Li Jing
Electrical Engineering and Computer Science Department, Case Western Reserve University, Cleveland, OH 44106, USA.
Int J Bioinform Res Appl. 2008;4(2):150-63. doi: 10.1504/IJBRA.2008.018342.
Large-scale Genome-Wide Association Studies (GWAS) for complex diseases are increasingly common, due to recent advances in genotyping technology. Gene-gene interactions play an important role in the etiology of complex diseases and have to be addressed in GWAS. In this paper, an efficient strategy based on two-stage analysis is proposed.

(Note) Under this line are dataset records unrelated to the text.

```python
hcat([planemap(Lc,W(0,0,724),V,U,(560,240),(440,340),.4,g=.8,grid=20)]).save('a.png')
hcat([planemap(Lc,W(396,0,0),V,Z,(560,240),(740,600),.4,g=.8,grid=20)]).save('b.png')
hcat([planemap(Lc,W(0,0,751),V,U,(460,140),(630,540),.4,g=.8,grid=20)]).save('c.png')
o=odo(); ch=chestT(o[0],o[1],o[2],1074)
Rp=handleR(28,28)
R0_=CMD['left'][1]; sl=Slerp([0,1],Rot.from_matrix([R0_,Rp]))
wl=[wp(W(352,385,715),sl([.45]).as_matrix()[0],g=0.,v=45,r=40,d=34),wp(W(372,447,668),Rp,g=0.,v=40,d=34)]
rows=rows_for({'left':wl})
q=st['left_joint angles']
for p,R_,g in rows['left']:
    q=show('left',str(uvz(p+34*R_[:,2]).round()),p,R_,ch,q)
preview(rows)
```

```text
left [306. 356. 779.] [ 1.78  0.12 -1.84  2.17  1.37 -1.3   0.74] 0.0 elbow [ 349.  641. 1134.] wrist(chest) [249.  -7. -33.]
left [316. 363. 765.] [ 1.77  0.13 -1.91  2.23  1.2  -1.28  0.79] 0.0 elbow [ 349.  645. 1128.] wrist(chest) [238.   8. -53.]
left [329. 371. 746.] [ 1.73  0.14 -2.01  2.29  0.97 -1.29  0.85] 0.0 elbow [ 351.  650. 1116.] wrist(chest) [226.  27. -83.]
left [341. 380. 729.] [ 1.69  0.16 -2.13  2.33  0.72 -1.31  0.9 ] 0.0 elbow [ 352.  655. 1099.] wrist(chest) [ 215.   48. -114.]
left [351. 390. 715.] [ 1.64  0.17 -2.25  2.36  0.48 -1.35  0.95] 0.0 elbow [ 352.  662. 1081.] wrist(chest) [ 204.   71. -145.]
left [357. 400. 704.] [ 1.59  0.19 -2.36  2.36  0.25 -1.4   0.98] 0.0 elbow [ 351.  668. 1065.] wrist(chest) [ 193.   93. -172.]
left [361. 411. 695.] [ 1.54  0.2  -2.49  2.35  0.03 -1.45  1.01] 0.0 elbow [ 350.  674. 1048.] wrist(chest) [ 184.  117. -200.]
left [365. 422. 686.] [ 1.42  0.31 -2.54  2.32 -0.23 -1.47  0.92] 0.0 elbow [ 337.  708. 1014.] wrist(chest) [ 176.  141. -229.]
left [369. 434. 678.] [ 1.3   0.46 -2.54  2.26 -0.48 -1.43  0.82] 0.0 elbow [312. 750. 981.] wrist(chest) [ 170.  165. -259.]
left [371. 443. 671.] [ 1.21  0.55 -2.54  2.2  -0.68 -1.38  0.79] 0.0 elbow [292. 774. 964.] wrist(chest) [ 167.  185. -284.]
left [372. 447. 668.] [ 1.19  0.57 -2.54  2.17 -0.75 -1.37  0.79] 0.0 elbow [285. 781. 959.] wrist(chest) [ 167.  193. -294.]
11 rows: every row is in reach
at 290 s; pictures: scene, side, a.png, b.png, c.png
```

It combines a single-locus approach with a Goodness-Of-Fit (GOF) test in stage one, and selects a promising subset of SNPs to be modelled using a full interaction model in stage two. Extensive simulations using different disease models with different levels of epistasis demonstrate that it achieves higher power than existing approaches.
由于基因分型技术的最新进展,针对复杂疾病的大规模全基因组关联研究(GWAS)越来越普遍。基因-基因相互作用在复杂疾病的病因学中起着重要作用,必须在GWAS中加以考虑。本文提出了一种基于两阶段分析的有效策略。它在第一阶段将单基因座方法与拟合优度(GOF)检验相结合,并在第二阶段选择一组有前景的单核苷酸多态性(SNP)子集,使用全交互模型进行建模。使用具有不同上位性水平的不同疾病模型进行的广泛模拟表明,该策略比现有方法具有更高的检验效能。